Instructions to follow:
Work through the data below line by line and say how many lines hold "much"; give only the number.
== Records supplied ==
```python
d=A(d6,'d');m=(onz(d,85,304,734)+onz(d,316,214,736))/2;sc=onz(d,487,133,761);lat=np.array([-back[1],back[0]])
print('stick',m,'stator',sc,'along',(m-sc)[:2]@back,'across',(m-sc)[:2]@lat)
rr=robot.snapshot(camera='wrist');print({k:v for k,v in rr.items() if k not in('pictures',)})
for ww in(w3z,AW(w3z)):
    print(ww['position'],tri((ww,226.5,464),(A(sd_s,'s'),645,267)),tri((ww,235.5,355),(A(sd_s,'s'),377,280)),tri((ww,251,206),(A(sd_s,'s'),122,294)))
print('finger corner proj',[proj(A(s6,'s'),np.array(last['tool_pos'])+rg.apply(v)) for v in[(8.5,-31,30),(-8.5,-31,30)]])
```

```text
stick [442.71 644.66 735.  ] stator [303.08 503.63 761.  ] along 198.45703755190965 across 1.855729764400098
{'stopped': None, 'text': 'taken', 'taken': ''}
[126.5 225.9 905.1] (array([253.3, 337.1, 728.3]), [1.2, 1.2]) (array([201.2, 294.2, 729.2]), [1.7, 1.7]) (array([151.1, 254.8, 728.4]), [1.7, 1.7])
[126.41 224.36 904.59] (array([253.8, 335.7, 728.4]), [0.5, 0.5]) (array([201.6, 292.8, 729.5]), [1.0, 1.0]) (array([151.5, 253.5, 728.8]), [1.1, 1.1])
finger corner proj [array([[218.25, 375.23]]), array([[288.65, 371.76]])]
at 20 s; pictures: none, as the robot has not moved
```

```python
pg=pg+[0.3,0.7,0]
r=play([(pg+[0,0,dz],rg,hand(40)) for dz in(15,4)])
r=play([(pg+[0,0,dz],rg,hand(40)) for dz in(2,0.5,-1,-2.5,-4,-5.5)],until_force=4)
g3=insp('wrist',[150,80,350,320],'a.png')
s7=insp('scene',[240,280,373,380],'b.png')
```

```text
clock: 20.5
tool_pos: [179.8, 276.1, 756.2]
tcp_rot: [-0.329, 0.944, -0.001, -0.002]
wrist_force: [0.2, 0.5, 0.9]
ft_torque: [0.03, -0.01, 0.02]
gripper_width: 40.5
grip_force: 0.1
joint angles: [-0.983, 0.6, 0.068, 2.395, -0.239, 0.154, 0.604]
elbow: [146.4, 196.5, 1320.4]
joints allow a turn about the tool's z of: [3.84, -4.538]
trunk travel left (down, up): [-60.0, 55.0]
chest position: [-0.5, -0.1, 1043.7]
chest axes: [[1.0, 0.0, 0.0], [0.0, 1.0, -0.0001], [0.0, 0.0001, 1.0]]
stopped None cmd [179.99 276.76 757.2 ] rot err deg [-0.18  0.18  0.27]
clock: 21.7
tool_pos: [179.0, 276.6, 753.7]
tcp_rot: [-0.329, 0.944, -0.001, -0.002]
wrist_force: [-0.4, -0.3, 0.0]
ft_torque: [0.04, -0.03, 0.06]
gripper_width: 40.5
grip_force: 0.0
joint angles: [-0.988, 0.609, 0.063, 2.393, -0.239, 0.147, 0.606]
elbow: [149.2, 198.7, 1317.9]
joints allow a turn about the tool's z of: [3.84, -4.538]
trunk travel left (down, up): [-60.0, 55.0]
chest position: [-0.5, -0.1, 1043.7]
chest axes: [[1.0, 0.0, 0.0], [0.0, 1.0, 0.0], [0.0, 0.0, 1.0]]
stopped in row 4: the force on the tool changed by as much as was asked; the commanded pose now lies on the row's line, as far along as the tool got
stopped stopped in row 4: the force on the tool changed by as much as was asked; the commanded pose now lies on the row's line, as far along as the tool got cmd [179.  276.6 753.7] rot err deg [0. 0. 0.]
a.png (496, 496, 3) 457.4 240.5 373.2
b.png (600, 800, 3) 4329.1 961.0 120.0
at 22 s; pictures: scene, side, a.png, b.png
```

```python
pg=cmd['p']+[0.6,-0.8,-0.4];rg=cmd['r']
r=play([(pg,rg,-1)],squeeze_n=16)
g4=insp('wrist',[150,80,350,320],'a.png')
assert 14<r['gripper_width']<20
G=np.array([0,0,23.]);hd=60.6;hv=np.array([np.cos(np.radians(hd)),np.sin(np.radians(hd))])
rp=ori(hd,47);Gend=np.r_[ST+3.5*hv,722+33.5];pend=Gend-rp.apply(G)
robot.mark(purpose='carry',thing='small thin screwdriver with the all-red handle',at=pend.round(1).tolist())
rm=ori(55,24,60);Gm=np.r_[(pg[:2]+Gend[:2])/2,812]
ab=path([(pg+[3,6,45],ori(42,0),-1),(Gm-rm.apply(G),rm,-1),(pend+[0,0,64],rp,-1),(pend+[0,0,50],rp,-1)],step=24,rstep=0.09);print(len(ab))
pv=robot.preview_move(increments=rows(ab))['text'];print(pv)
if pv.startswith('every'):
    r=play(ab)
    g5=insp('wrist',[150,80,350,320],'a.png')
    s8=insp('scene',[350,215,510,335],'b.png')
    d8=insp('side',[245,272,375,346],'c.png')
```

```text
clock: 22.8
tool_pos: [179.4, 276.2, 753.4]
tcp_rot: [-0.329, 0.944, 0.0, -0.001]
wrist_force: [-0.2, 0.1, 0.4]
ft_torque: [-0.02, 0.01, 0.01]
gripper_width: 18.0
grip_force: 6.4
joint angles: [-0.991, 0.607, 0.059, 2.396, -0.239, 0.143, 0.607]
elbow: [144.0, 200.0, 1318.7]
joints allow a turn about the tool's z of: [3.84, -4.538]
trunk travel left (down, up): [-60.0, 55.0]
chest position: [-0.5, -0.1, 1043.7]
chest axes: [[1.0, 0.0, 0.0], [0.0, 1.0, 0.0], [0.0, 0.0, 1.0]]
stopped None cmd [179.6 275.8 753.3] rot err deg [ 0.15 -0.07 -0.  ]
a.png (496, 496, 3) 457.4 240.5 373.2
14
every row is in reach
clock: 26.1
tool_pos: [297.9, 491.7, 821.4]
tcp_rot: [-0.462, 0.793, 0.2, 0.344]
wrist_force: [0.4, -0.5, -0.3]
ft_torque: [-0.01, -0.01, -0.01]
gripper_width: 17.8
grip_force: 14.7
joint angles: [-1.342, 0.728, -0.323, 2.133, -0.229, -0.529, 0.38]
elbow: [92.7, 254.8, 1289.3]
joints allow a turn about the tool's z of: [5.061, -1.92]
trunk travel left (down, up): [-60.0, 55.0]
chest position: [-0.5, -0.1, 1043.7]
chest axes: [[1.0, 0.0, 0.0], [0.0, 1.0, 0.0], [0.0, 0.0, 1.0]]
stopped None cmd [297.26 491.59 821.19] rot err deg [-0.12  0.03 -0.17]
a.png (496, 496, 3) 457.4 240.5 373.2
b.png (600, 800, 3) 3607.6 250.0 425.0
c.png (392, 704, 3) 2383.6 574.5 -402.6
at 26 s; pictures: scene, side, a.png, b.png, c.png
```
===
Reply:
2